Entre las creaciones artísticas que se consideran fundamentales, desde la perspectiva de este estudio, para analizar la evolución del concepto de escucha radiofónica —por haber desafiado y ayudado a ampliar los límites de este concepto—, en las últimas décadas pocas aportaciones han provenido directamente del ámbito empresarial. Se trata, simplemente, de una constatación, que se refuerza al recordar que, al menos en el contexto español, no es en absoluto frecuente no ya la producción, sino tampoco la difusión de trabajos como los que aquí se analizan en medios de comunicación de titularidad privada.

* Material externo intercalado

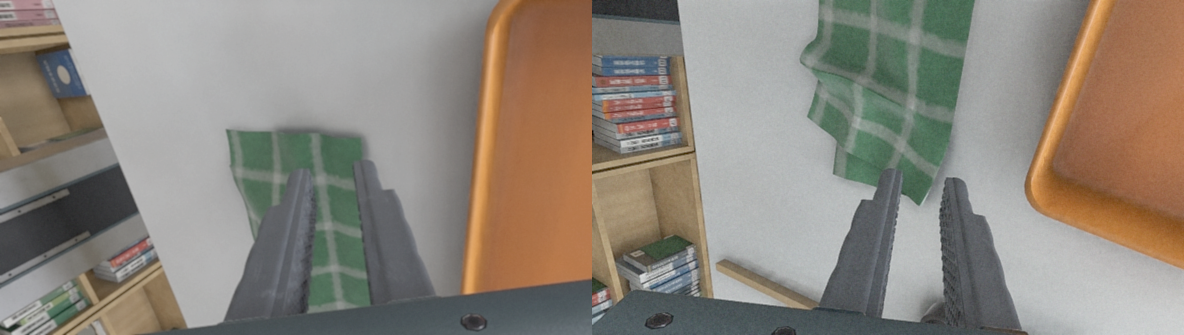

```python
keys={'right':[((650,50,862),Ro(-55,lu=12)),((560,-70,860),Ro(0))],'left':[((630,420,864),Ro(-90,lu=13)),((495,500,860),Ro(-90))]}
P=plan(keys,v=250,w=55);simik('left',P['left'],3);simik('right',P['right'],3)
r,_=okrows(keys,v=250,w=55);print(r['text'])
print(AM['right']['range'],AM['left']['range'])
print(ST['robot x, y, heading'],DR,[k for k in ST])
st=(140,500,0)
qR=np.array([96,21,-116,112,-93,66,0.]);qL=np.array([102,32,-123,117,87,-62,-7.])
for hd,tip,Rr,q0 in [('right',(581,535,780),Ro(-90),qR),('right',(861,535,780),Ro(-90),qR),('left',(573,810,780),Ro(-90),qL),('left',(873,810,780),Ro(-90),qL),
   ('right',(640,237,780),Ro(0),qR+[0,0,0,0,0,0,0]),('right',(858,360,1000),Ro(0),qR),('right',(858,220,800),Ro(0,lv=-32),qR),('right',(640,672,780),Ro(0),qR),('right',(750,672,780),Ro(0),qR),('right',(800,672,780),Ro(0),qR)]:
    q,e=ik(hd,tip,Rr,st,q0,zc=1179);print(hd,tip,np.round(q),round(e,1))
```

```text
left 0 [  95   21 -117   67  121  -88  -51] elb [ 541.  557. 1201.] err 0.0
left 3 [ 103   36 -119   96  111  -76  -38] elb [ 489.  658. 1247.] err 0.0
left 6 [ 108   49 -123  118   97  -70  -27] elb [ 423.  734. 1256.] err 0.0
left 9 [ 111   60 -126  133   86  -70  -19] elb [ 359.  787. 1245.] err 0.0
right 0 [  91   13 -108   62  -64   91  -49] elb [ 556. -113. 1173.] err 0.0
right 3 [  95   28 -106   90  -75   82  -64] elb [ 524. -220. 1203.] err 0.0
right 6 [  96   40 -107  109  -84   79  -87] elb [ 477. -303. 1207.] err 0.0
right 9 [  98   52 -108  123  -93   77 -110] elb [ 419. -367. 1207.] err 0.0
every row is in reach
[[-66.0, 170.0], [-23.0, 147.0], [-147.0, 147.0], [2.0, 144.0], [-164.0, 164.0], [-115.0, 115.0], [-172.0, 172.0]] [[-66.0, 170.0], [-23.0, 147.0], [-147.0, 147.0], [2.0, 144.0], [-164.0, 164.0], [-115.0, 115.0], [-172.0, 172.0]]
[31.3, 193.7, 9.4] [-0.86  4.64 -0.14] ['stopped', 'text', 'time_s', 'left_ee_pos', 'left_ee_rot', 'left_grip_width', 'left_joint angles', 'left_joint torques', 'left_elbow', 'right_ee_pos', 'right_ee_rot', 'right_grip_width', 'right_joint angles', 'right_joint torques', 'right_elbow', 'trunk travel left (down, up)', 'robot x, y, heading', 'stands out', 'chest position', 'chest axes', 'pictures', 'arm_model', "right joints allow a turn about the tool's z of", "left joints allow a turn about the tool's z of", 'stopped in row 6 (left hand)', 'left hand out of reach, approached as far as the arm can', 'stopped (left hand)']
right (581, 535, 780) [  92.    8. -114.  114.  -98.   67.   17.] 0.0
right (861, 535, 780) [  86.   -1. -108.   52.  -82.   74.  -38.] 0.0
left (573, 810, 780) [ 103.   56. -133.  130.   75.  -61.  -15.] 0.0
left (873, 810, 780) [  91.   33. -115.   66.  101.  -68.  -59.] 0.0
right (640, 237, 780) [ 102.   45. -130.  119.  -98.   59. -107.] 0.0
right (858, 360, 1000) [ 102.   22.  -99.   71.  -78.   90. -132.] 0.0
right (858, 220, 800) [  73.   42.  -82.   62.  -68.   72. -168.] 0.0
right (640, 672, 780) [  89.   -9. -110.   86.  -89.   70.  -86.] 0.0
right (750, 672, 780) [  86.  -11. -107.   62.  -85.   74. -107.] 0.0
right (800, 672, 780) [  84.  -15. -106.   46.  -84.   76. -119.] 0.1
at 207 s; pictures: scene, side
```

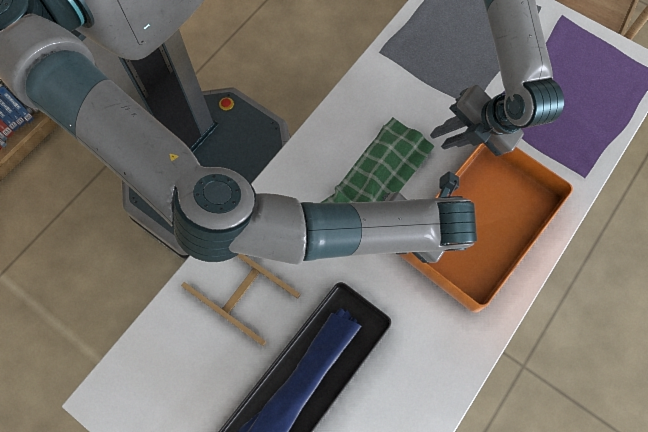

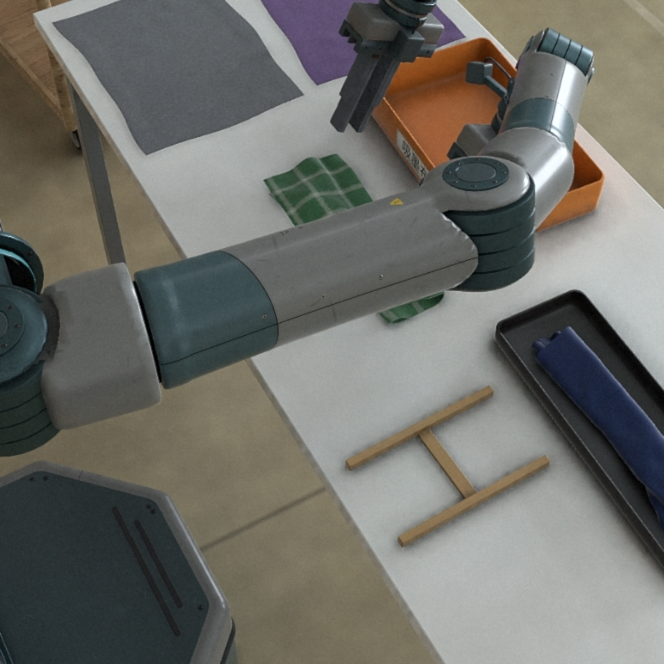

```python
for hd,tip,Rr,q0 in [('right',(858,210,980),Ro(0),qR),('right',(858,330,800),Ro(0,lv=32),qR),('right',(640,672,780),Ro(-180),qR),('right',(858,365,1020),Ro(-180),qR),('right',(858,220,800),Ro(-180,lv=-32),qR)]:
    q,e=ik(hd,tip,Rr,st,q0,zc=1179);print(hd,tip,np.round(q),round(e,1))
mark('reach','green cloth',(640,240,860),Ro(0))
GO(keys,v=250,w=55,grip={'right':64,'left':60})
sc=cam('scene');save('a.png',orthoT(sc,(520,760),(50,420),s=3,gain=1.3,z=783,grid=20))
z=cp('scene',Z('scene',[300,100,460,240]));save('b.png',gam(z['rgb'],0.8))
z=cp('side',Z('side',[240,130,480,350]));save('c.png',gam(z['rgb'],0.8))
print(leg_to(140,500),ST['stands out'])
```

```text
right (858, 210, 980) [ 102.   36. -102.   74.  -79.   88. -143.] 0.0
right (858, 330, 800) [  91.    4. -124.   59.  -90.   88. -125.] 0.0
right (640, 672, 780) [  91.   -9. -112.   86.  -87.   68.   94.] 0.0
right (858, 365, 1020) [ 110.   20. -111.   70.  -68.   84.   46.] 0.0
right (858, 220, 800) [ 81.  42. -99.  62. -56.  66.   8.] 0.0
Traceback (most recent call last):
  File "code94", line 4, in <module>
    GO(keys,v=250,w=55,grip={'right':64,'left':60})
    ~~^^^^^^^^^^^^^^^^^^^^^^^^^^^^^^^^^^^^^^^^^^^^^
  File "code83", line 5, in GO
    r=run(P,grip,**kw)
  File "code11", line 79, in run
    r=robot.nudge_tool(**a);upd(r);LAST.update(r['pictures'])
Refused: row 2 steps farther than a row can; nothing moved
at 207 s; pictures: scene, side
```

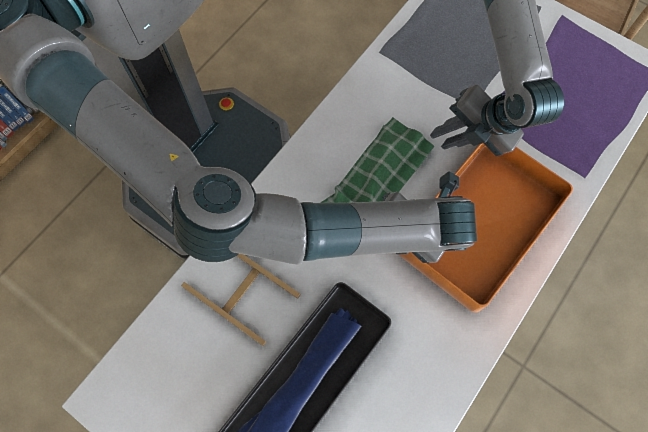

En cualquier caso, debe advertirse que la alusión anterior a una «sociedad democrática medianamente articulada» puede suscitar algunas dudas cuando se intenta aplicar, todavía hoy, al caso español. Aún no estamos demasiado bien entrenados en el uso de nuestras libertades democráticas. Más allá de la sempiterna justificación de este hecho que apela al retraso propio de un país sometido durante cuatro décadas a una dictadura —lo cual, ciertamente, no favorece la sana aparición de colectivos de la sociedad civil que luchen por sus legítimos intereses—, resulta todavía más triste que el diagnóstico de los siguientes cuarenta años de momento no ofrezca, en cuanto a este asunto, un panorama lejanamente comparable al de otros países con mayor tradición democrática.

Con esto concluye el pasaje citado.